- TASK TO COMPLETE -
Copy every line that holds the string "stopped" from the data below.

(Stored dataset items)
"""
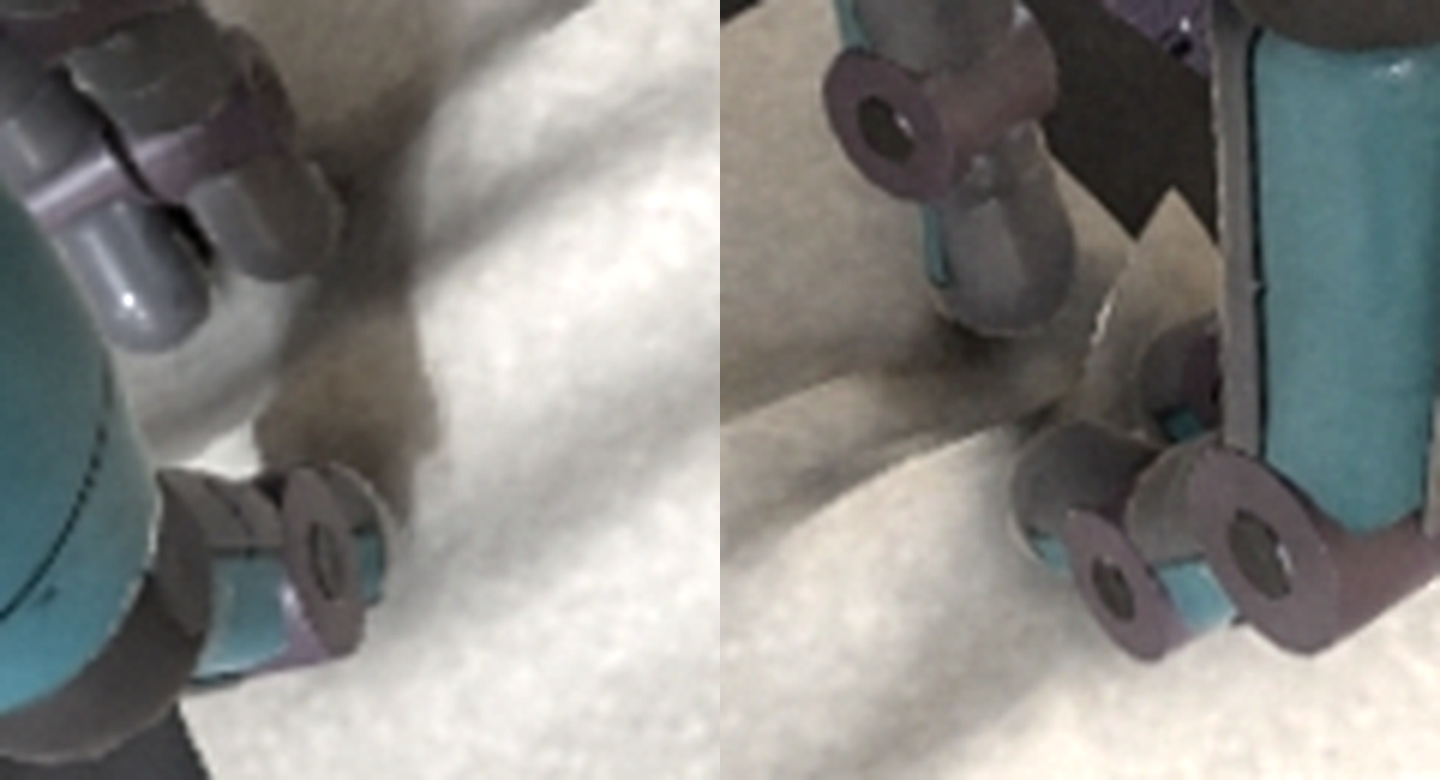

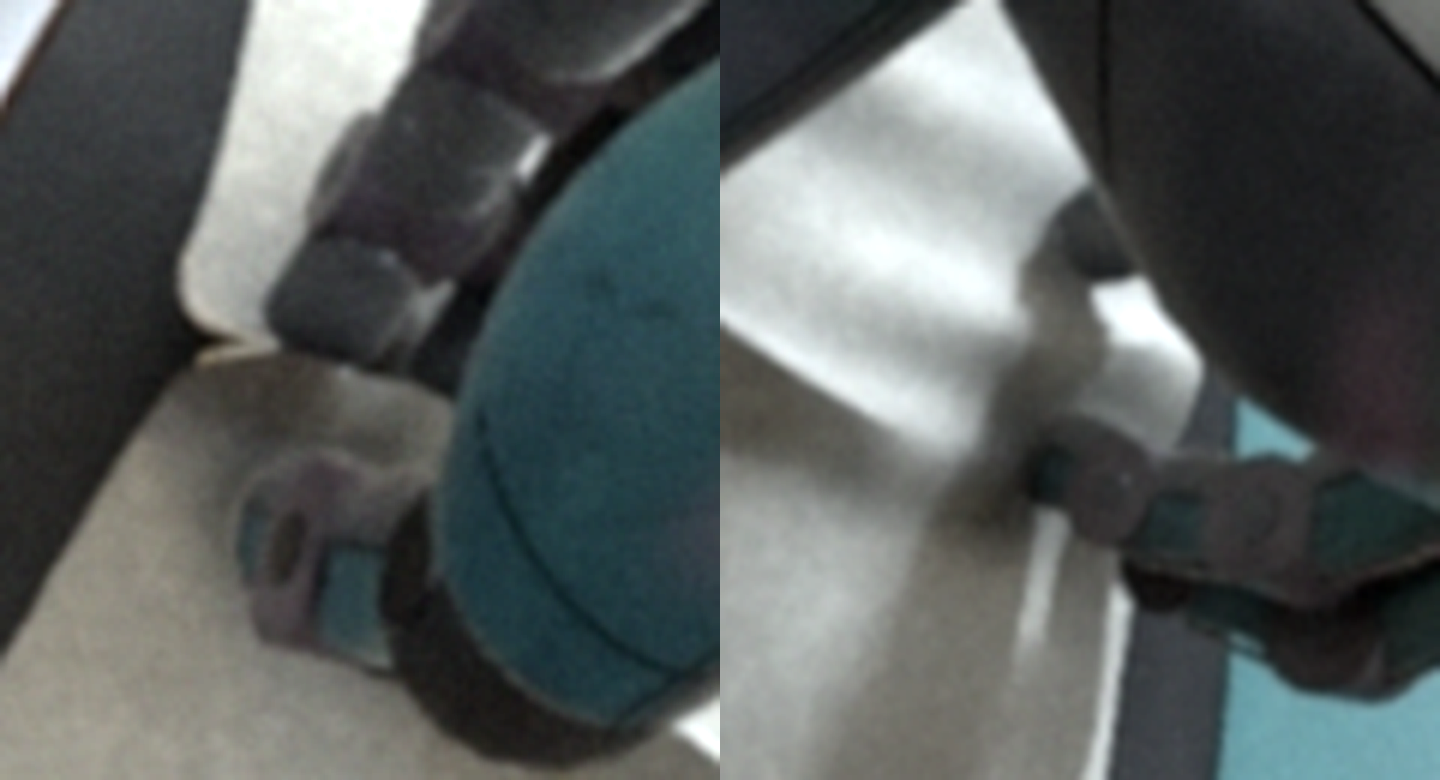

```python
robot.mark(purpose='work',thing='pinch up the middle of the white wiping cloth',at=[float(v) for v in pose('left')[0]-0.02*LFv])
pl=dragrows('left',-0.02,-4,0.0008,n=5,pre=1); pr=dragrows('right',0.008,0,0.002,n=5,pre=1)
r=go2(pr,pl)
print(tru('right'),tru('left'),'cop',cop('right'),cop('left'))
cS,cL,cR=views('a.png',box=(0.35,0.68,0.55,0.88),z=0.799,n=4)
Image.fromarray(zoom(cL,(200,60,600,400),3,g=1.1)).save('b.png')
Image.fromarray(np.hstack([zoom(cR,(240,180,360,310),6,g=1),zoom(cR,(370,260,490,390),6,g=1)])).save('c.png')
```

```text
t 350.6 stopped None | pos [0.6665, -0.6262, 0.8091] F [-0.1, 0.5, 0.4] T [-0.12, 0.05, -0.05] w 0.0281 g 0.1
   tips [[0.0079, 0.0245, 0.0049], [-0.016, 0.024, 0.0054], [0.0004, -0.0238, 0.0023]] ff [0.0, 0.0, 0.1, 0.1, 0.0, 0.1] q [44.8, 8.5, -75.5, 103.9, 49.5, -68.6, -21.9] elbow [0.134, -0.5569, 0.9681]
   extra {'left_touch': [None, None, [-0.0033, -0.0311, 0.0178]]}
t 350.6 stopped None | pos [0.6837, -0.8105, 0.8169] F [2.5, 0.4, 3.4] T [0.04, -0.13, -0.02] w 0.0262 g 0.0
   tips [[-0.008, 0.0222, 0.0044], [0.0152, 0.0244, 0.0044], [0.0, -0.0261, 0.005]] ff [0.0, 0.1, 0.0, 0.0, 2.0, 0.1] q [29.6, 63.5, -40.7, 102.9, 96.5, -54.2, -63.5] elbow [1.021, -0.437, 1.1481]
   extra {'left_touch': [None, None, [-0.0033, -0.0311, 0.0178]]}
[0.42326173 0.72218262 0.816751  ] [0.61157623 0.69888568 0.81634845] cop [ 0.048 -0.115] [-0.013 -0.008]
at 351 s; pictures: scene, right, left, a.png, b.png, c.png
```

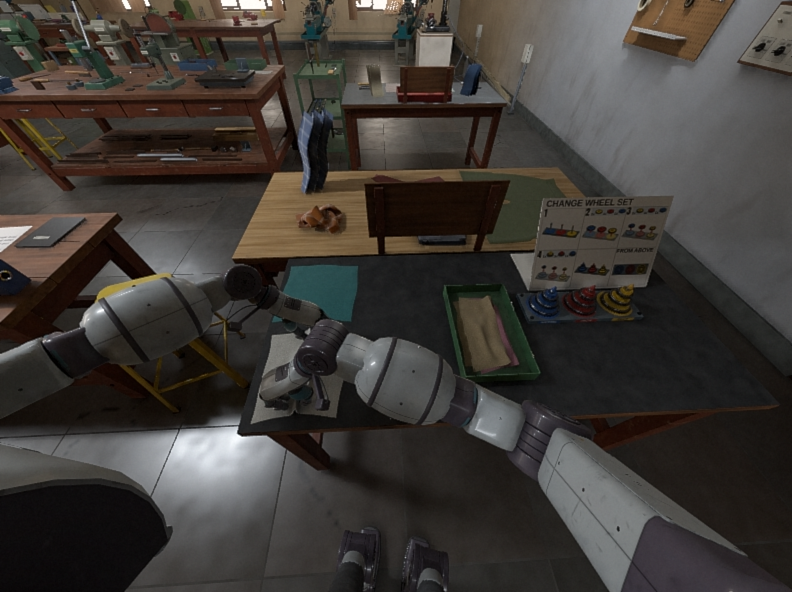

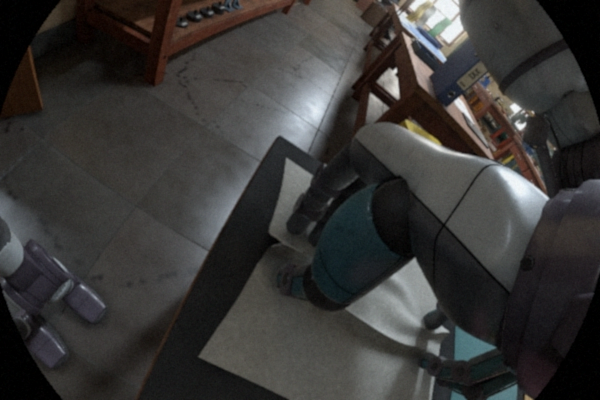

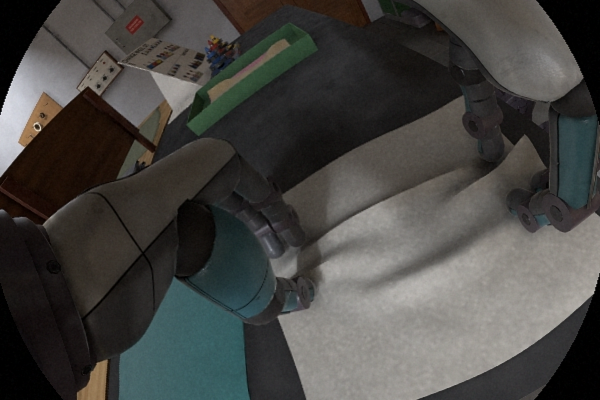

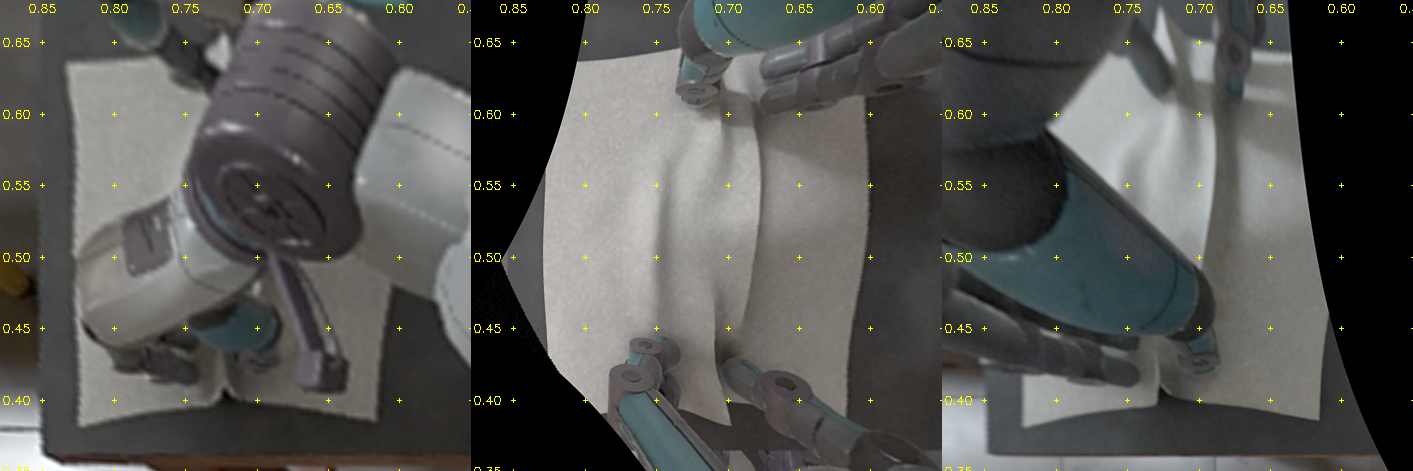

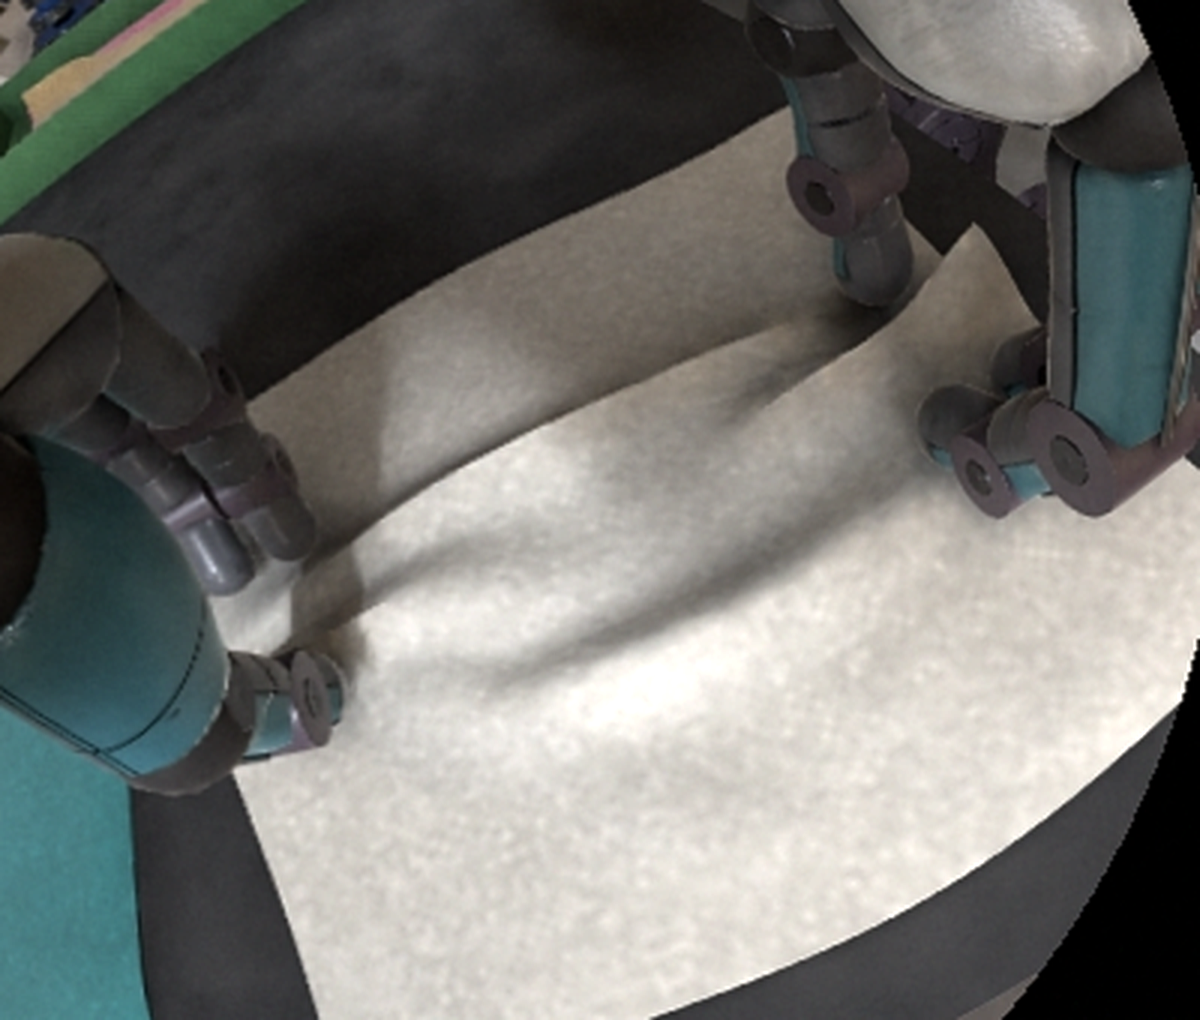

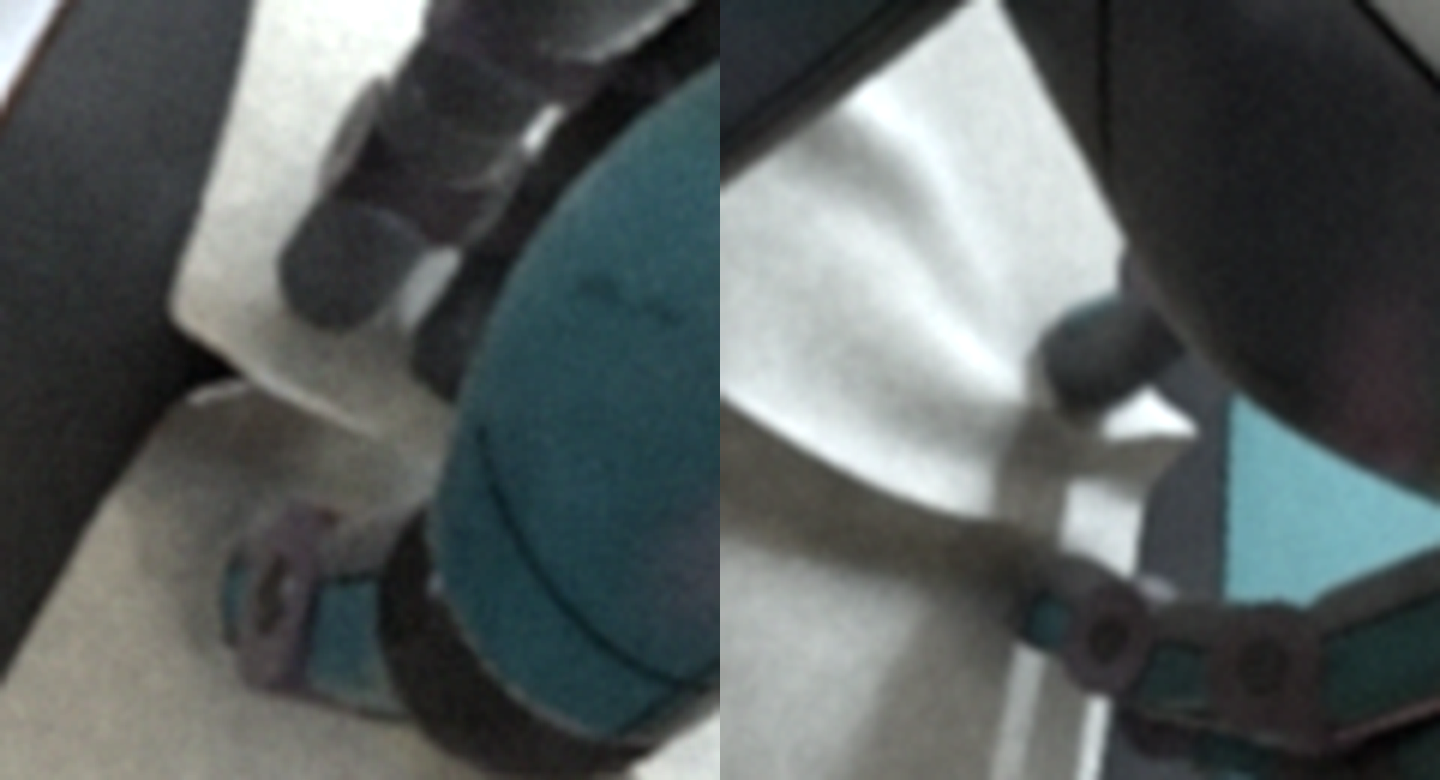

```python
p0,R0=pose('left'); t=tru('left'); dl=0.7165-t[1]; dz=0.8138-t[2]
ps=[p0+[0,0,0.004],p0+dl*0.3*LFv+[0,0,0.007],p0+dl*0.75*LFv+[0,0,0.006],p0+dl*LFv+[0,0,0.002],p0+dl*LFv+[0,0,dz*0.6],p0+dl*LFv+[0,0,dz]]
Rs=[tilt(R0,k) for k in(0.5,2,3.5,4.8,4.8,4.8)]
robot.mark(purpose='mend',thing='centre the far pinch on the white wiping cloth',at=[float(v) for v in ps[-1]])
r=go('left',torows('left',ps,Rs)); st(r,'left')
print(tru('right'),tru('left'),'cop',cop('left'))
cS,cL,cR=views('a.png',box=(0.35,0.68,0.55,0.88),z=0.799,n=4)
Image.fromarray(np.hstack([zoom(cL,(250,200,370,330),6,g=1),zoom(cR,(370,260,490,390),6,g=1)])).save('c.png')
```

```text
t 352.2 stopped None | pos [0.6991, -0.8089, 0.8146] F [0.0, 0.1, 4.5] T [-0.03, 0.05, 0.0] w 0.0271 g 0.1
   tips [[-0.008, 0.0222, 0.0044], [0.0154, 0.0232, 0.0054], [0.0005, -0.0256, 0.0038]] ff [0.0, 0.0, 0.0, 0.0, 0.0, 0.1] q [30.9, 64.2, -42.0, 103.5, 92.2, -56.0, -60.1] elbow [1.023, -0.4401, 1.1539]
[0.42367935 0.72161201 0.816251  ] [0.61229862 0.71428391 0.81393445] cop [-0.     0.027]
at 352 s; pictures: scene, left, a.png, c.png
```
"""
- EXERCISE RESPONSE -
t 350.6 stopped None | pos [0.6665, -0.6262, 0.8091] F [-0.1, 0.5, 0.4] T [-0.12, 0.05, -0.05] w 0.0281 g 0.1
t 350.6 stopped None | pos [0.6837, -0.8105, 0.8169] F [2.5, 0.4, 3.4] T [0.04, -0.13, -0.02] w 0.0262 g 0.0
t 352.2 stopped None | pos [0.6991, -0.8089, 0.8146] F [0.0, 0.1, 4.5] T [-0.03, 0.05, 0.0] w 0.0271 g 0.1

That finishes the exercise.